La VMC hygro B se distingue parce qu’elle ajuste aussi l’arrivée d’air. Si l’extraction augmente dans une salle de bain, l’air neuf dans les pièces principales peut suivre plus finement la demande. Cette logique évite de traiter le logement comme un seul volume uniforme. Une chambre occupée la nuit, un salon peu utilisé en journée et une cuisine active au moment du repas n’ont pas les mêmes besoins.
Sur le plan énergétique, l’enjeu est réel. Soler & Palau indique qu’une VMC vétuste peut représenter jusqu’à 20 % des déperditions énergétiques d’une maison. Une ventilation hygroréglable limite ce risque en réduisant le renouvellement d’air quand il n’est pas nécessaire. L’hygro B peut accentuer cet avantage, car elle module aussi l’air entrant.
Il faut toutefois garder une lecture simple. L’hygro B n’est pas une solution magique. Les économies dépendent de l’isolation, de l’étanchéité du bâtiment, de l’état des gaines, du réglage, de la qualité de pose et des habitudes de vie. Dans une maison mal isolée ou avec des entrées d’air mal positionnées, le gain de confort sera moins visible que dans une installation cohérente.
Quel système choisir selon votre logement ?
En rénovation : regarder les contraintes avant la performance maximale
En rénovation, le choix dépend d’abord de l’existant. Si le logement possède déjà un réseau de gaines exploitable, des bouches bien placées et des menuiseries compatibles avec les entrées d’air, l’installation peut être plus simple. Une VMC hygro A peut alors être un bon compromis : elle améliore l’extraction dans les pièces humides tout en limitant le coût.
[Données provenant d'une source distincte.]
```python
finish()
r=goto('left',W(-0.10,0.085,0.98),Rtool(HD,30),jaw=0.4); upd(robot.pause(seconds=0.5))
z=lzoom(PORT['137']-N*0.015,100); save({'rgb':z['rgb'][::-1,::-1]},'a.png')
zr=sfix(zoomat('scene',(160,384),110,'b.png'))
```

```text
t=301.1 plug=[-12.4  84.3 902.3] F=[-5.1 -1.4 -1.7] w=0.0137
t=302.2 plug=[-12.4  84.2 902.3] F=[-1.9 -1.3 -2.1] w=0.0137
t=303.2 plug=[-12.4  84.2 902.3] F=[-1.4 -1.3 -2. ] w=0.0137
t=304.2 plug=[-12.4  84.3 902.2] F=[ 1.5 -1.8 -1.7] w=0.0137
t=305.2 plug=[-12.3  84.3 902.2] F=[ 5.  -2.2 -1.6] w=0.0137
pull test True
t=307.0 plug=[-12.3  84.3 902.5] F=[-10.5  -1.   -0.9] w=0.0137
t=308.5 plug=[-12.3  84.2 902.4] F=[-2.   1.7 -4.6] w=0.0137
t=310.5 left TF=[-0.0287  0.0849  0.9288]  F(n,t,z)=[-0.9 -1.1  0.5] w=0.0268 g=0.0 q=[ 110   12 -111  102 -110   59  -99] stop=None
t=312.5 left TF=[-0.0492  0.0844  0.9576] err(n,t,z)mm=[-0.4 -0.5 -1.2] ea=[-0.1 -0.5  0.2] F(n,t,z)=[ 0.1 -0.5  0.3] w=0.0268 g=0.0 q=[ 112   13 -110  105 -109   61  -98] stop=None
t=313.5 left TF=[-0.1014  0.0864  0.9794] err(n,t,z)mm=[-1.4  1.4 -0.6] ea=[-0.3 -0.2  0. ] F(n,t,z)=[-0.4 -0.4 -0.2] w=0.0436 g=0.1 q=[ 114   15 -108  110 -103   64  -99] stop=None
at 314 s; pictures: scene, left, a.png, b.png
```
La VMC hygro B devient intéressante si le logement souffre d’humidité récurrente, si les habitants recherchent un confort plus fin ou si la rénovation vise une meilleure performance énergétique globale. Elle est aussi pertinente lorsque l’on remplace en même temps les entrées d’air, les menuiseries ou une ancienne ventilation peu performante.
En logement neuf : l’hygro B est souvent plus cohérente
Dans un logement neuf ou très bien rénové, l’étanchéité à l’air est généralement meilleure. Le renouvellement d’air doit donc être maîtrisé avec précision pour éviter à la fois l’air confiné et les déperditions inutiles. Dans ce contexte, la VMC hygro B offre une logique plus complète, puisqu’elle ajuste à la fois l’extraction et l’arrivée d’air.
Elle répond bien aux attentes de confort moderne : moins de sensation d’air froid, meilleure adaptation à l’occupation des pièces, contrôle plus précis de l’humidité. Son surcoût peut être compensé sur la durée par le confort et les économies d’énergie, même si le retour dépend de chaque logement.
Budget, pose et points à vérifier avant d’acheter
Le prix varie selon le modèle, la configuration du logement, la longueur des gaines, l’accessibilité des combles ou faux plafonds et la complexité de la pose. Atlantic, en citant Selectra, indique un coût moyen de 500 € à 1400 € pour une VMC hygroréglable de type A selon le modèle. Une VMC hygro B est généralement un peu plus chère, car ses entrées d’air sont elles aussi hygroréglables.
Avant de trancher, il est utile de vérifier quelques points concrets :
- Les pièces humides à équiper : cuisine, salle de bain, WC, parfois buanderie selon la configuration.
- Les pièces principales concernées : salon et chambres, où se placent les entrées d’air.
- L’état du réseau : gaines propres, bien dimensionnées, sans écrasement ni fuite visible.
- Le niveau d’humidité constaté : buée persistante, moisissures, odeurs, condensation sur les fenêtres.
- La priorité du projet : budget serré, confort thermique, économies d’énergie ou rénovation globale.
Pour un choix simple, l’hygro A suffit souvent si vous voulez une amélioration fiable avec un budget maîtrisé. L’hygro B est plus indiquée si vous cherchez une ventilation plus précise, un meilleur confort et une meilleure maîtrise des pertes de chaleur, surtout dans un logement bien isolé ou dans une rénovation ambitieuse.